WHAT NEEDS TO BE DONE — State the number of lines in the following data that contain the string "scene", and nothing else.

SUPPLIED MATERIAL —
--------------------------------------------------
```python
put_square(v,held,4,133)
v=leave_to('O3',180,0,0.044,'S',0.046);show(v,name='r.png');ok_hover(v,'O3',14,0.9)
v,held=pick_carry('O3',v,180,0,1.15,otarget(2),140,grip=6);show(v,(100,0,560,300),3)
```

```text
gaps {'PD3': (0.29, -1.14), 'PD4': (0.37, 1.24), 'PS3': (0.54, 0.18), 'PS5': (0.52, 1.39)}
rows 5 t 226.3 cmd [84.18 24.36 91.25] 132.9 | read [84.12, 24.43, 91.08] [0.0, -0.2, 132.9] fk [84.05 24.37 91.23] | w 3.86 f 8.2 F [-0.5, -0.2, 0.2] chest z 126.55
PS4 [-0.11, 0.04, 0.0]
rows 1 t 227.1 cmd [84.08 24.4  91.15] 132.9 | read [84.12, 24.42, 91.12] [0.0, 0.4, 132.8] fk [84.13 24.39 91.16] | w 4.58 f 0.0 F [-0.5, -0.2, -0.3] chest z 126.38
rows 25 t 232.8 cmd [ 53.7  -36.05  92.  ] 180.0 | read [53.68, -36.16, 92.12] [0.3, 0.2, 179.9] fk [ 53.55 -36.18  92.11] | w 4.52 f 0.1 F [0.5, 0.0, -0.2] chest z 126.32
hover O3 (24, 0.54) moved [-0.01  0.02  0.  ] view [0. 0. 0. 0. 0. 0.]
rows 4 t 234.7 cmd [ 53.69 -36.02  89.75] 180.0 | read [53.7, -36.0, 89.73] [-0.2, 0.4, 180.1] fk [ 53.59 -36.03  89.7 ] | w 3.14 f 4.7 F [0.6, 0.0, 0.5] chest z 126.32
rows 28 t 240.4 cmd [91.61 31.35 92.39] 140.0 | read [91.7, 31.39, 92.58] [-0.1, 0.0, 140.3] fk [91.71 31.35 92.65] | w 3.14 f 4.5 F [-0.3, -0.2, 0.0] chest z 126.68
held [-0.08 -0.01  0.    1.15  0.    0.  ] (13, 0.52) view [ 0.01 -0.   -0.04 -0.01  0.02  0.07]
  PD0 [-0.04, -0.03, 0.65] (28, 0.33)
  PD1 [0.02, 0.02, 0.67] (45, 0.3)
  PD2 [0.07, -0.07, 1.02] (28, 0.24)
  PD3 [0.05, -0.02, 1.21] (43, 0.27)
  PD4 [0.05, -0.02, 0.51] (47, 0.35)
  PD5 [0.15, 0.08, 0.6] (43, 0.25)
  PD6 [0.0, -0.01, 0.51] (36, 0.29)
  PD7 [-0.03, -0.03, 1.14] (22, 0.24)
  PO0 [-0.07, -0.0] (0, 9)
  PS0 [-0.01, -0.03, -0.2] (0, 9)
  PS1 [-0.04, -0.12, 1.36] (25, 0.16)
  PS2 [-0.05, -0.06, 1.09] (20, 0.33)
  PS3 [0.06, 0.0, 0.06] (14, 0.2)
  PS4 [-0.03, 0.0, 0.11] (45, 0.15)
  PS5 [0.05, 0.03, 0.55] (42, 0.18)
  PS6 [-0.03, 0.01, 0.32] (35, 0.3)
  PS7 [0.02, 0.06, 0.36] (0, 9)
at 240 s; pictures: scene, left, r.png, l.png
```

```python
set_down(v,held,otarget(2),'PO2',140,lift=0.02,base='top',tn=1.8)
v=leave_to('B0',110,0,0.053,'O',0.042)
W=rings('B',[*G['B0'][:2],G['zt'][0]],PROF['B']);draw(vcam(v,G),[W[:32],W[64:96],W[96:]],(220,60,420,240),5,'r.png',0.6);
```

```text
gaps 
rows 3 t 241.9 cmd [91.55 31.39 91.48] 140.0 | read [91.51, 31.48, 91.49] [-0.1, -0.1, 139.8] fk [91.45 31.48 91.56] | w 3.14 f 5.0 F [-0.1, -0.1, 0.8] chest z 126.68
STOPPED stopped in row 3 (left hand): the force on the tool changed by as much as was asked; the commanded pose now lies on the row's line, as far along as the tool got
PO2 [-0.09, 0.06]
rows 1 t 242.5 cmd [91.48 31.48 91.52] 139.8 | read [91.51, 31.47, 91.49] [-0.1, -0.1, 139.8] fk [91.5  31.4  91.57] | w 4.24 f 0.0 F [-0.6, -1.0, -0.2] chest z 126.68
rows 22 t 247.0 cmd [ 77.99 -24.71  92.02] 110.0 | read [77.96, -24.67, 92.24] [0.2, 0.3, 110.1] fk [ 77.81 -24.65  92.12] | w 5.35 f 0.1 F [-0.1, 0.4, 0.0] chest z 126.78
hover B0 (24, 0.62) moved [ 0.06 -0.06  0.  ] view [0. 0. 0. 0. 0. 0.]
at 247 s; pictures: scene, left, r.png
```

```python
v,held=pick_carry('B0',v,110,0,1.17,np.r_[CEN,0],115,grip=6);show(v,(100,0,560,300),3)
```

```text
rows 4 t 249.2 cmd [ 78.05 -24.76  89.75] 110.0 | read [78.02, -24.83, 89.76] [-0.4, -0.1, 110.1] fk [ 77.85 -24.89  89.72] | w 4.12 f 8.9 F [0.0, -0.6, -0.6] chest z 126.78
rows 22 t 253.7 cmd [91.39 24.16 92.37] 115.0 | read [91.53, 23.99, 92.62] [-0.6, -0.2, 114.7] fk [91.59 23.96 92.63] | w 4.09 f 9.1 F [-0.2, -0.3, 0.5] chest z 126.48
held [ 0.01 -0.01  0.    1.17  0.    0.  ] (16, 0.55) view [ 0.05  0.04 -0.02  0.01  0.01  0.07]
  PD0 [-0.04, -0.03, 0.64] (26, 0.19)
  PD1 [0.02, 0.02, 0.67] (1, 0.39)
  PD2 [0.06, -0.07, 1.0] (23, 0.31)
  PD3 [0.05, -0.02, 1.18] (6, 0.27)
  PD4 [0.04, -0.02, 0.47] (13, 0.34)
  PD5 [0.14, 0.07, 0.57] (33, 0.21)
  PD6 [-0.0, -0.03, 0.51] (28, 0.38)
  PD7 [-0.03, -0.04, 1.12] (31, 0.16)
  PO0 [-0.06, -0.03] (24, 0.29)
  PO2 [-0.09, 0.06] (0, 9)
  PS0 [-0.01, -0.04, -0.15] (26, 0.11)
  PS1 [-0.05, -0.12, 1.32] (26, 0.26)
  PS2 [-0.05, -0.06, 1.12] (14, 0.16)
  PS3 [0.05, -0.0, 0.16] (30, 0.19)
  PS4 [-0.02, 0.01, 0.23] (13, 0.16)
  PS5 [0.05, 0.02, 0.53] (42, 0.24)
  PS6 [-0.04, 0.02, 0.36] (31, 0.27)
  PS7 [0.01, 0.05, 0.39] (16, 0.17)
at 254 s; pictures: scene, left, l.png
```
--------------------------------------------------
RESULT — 3